John G. Jones, Ph.D.
Senior Paleoethnobotanist
From time to time, we find coal in archaeological contexts. Through careful analysis, coal can provide clues to plant evolution as well as information that helps to illuminate the past. In the mid 1980s a Revolutionary War-era vessel was found in the York River in Virginia. All that remained was the lowermost portion of the ship’s hull. The vessel was thought to have been intentionally scuttled in an effort to block the river, though by whom and for what purpose was not known. The interior of the ship contained coal fragments representing former cargo/ballast in the ship’s bilge. Would an analysis of the coal provide any insights into the origin of the vessel?
Spores were extracted from the coal in an effort to determine the coal’s origin. We reasoned that if the coal was of Welsh origin, then the vessel was probably a British ship. Likewise, if the coal originated in Pennsylvania, then perhaps it was an American vessel. Nice theory, but when the organics making up the coal were deposited in Pennsylvanian age swamps about 306 million years ago, Wales and Pennsylvania were right next to each other and the coals contained nearly identical flora. One spore called Reinschospora, originating in a wide-ranging fern, contained a coronal fringe—short in length in coals from Wales, and longer in Pennsylvania coal. The short fringe on the Rienschospora identified the coal as being from Wales, suggesting the vessel was probably of British origin, intentionally scuttled to block the river in an attempt to keep the Continental Army away from the Yorktown area.
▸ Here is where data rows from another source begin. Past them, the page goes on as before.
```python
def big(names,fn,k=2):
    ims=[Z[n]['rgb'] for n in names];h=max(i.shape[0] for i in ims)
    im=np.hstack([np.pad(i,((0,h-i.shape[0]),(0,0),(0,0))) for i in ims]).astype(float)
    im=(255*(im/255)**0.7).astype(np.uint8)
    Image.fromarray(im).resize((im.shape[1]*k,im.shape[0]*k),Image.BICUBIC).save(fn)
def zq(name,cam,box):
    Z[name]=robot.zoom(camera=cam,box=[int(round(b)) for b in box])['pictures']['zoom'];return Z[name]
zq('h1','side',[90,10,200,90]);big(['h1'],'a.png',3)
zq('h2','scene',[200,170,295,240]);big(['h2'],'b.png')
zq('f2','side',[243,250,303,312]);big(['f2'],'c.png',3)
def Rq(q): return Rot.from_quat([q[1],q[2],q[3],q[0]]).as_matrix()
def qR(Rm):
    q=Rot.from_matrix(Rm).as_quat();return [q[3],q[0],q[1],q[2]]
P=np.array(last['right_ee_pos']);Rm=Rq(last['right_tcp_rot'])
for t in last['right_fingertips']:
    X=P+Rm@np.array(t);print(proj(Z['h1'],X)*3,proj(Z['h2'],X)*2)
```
Coal on the coast of Oregon is constantly being washed up on the beach, though its origin had long been a mystery. An examination of the spores in the coal revealed a plant assemblage known as the Triassic age Ipswich Flora, a unique flora limited in extent to a couple of mines in the Perth area of Western Australia. But what was the coal doing on the coast of Oregon? Research revealed that on Valentine’s Day 1908, a vessel named the Emma G. Rose (apparently named after a Portland area prostitute of some renown) en route to Portland, ran aground on the coast spilling her cargo of, evidently, coal. Coal is fairly common in the Pacific Northwest, so why in the world would anybody carry coal from Australia when it can be had easily and cheaply from local sources? Our research revealed the vessel had been working in Australia and was re-positioning back in Portland. The vessel had no registered cargo, and perhaps coal was not of such worth that it was even considered as cargo. However, coal would have served as ballast, making the Pacific Ocean crossing a bit easier and more stable. Evidently, the vessel picked up a load of coal in Perth before the Pacific Ocean crossing, making it almost the whole way home before it wrecked near Lincoln City, spilling its cargo, some of which is still tumbling around in the surf today.
Finally, a recent examination of sediments from the Chaco Canyon area of New Mexico, revealed a bizarre fern-filled flora unlike anything I had ever seen before. The presence of rare tiny oak grains, tupelo-like grains representing a swampy habitat, and other anomalies indicated that many of the grains in the samples were actually re-worked Cretaceous age palynomorphs, eroded out of locally abundant coals. The Cretaceous age forests contained a large number of pines, fortunately very distinct from the pinyon and ponderosa pine pollen found in the area today.
Phytoliths of geological age are also commonly encountered in archaeological sediments. Samples from south Texas often contain abundant palm phytoliths of three different types, along with distinctive phytoliths from Heliconia, a tropical relative of the ornamental bird-of-paradise plant. Native palms are present in extreme southern and coastal Texas, but the nearest naturally occurring Heliconia is in tropical central Mexico, so we knew we were dealing with an exotic assemblage. Many of the rocks in south Texas are composed of Oligocene age sandstones containing abundant phytoliths deposited with the silts and sands 30 million years ago, and it is these phytoliths that are found in our archaeological samples. The Oligocene age phytoliths can be distinguished from recent age phytoliths because they have turned a slightly darker color, readily visible under the microscope.